自ら命を絶とうとする人を救いたい……札幌のセンターと図書館がコラボ展
【北海道・札幌】2006年に施行された自殺対策基本法。この法律の制定を受けて、各自治体ではさまざまな取り組みを行っています。札幌市では現在第2次札幌市自殺総合対策行動計画(札幌ほっとけない・こころのプラン)に則ってセミナーや啓発イベントを開催、その中で生まれたのが、札幌こころのセンターと札幌市中央図書館とのコラボレーションです。
何が救いとなるか「ゲートキーパー」の役割
そのコラボとは、2月6日(土)から開催中の「いのちについて学ぶ展示会」。これは、同図書館内の展示室にて同センターが作成したパネルを展示しているもので、今回で2回目の開催となります。 同センターの細江早苗さんによると、「展示会に来られた方々が一番驚かれるのが、交通事故で亡くなる方よりも自殺者の方が多いということです。

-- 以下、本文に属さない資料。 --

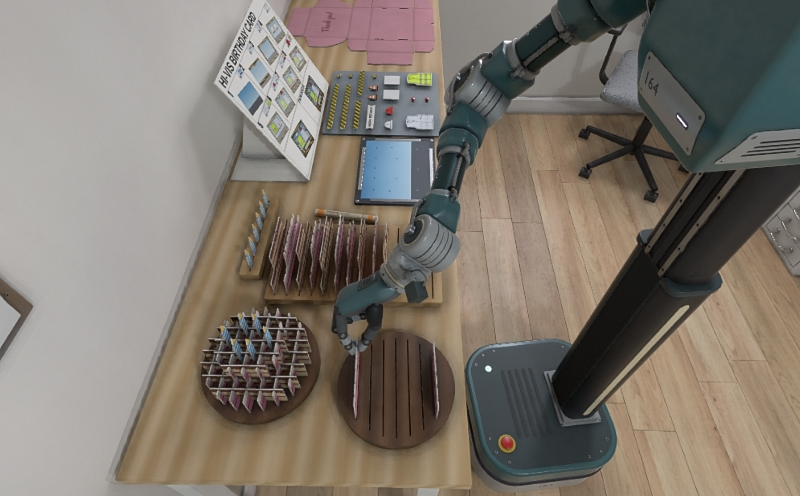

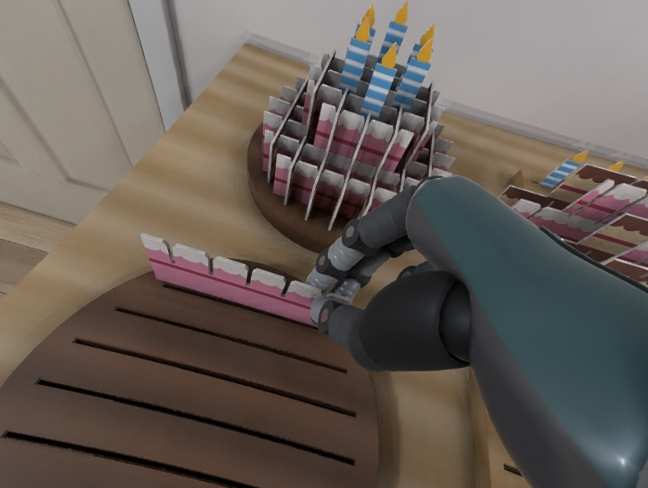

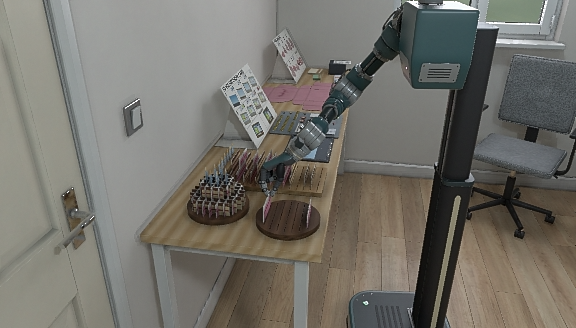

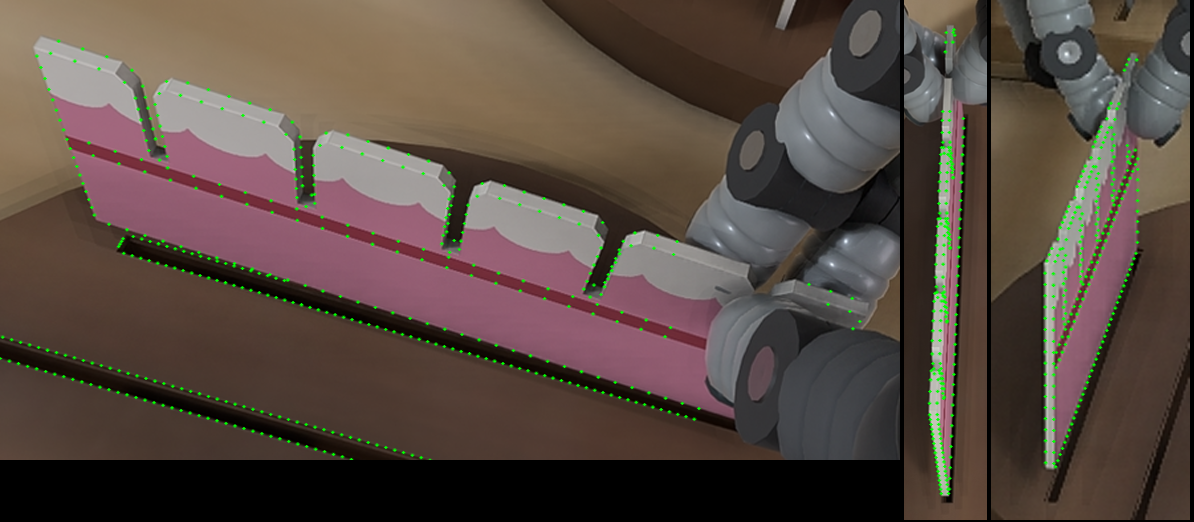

そのため、私たちは“いのちの危機を救う人”……『ゲートキーパー』という、周りの人の悩みに『きづく・きく・みまもる・つなぐ』役割を重視した啓発活動を行っています」とのこと。 2014年度の札幌市の自殺者は345人(男性226人・女性119人)で、自殺対策基本法が施行された06年度と比較すると16%減少しています。しかしながら、年代別死因順位では10代から30代では「自殺」がトップを占めているという現状もあります。 「ゲートキーパーは資格ではありません。『きづく・きく・みまもる・つなぐ』……これらの行動が命を絶とうとしている人たちにとって、救いになるということを伝えていければと思っています」(細江さん) 実際、自殺をしようとしている人への声掛けとして、何が救いになり、何が追い込んでしまうのか、かなりの誤解があるといいます。「一番必要なことは、自殺を思いとどまるよう説得するよりも、まずは相手の話を聴いてあげること。そのためにも、ゲートキーパーの役割をしっかり伝えていきたいです」と細江さんは話します。
「いのちを守る」書籍で特設コーナー
また、図書館とのコラボレーションということで、貸出カウンターの横にとは特設コーナーも設置されています。同図書館の高橋夏海さんによると、「いのちを守ることに関わる書籍はたくさん出ていて、その中から厳選して80冊を特設コーナーに並べています。図書館としても、このような啓発活動に協力できればと思います」と、コラボレーションの意義を話しました。 今後も、同センターではゲートキーパー研修会やトーク&コンサートなどで啓発活動を行っていく予定。「いのちについて学ぶ展示会」は2月21日(日)まで開催されています。 (ライター・橋場了吾)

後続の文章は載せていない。